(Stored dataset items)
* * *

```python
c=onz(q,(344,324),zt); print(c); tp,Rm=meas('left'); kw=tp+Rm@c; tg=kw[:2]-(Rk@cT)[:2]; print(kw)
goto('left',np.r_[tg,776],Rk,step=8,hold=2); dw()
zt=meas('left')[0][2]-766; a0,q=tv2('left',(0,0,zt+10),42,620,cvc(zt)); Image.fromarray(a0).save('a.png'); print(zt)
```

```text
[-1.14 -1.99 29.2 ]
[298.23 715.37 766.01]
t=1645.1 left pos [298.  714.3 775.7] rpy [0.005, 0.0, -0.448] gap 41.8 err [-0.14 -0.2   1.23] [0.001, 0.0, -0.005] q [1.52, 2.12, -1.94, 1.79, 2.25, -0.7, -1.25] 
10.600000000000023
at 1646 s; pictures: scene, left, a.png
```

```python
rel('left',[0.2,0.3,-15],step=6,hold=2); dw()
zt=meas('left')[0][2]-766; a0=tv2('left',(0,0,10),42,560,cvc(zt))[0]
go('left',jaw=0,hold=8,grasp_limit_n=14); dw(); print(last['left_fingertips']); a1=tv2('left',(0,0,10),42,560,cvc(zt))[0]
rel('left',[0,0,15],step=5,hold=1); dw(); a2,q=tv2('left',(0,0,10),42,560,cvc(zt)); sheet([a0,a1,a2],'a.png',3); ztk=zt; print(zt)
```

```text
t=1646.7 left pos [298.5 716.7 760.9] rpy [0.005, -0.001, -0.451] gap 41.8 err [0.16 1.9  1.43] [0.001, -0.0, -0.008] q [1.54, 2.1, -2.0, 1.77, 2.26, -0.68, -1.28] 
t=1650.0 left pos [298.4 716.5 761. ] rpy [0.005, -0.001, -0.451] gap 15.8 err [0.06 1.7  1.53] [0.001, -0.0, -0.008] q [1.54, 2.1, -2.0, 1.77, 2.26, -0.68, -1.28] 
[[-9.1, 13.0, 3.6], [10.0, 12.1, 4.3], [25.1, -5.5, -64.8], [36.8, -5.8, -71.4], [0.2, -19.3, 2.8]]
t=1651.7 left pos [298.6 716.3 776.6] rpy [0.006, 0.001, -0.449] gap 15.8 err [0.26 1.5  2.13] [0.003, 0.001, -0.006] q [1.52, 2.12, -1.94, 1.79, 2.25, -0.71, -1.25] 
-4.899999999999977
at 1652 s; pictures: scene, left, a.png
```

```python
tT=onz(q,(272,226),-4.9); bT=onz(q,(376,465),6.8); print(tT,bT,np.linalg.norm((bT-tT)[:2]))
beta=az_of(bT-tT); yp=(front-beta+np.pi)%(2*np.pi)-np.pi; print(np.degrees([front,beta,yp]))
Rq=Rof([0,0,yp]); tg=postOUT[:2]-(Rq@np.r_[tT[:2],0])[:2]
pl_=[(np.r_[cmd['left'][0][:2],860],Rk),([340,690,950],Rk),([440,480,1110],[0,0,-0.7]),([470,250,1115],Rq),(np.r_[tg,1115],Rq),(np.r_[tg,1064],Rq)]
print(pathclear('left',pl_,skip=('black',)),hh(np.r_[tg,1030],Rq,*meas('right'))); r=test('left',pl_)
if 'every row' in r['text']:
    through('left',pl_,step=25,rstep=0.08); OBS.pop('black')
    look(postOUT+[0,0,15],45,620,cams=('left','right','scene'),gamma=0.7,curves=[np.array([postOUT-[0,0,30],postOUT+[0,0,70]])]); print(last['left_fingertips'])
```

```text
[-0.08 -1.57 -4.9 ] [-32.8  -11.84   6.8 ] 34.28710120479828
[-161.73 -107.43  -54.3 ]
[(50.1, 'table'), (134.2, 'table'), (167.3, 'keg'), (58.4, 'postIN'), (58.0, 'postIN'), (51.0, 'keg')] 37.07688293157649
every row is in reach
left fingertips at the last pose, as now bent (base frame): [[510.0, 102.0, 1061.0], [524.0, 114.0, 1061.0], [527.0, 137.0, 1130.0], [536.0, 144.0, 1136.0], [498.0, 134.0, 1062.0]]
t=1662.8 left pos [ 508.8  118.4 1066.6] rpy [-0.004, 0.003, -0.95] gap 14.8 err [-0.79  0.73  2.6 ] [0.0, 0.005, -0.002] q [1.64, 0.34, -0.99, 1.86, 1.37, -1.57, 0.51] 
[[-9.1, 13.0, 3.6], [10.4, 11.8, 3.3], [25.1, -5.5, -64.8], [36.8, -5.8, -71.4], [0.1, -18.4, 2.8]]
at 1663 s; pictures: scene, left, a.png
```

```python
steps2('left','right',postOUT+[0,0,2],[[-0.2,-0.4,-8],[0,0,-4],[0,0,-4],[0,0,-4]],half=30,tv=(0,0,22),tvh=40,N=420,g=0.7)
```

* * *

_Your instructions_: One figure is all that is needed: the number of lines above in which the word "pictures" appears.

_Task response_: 3